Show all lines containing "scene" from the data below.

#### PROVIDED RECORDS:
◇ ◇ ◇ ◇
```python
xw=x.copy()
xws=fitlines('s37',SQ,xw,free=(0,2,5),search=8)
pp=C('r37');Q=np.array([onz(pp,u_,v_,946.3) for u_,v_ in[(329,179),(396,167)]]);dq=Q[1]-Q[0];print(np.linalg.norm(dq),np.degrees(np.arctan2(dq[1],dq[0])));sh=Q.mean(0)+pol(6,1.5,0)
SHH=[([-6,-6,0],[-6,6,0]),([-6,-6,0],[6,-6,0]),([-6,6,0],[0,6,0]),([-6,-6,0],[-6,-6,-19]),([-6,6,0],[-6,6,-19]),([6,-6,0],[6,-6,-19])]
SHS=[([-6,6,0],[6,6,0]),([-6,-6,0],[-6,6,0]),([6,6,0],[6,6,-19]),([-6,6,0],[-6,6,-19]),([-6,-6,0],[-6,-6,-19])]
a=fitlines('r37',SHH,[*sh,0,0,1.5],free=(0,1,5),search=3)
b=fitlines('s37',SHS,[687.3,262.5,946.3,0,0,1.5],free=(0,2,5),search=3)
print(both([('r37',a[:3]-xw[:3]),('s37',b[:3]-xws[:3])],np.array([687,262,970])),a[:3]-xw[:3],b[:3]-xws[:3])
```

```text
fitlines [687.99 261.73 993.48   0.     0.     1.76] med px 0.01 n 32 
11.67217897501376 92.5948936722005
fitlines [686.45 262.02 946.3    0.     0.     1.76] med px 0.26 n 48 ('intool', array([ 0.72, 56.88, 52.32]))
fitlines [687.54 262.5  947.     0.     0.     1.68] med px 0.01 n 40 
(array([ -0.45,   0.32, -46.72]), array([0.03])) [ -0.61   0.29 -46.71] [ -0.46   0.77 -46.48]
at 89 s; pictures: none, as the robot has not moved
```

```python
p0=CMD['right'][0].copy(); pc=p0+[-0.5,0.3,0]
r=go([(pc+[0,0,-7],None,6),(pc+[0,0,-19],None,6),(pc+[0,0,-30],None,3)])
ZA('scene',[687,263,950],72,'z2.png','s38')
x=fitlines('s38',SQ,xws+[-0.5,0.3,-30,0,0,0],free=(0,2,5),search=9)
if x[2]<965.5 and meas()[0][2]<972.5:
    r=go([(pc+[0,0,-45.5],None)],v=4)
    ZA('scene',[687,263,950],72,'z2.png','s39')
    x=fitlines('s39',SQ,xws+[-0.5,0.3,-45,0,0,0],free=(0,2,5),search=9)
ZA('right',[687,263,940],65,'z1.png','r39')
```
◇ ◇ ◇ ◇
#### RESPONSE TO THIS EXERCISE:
ZA('scene',[687,263,950],72,'z2.png','s38')
    ZA('scene',[687,263,950],72,'z2.png','s39')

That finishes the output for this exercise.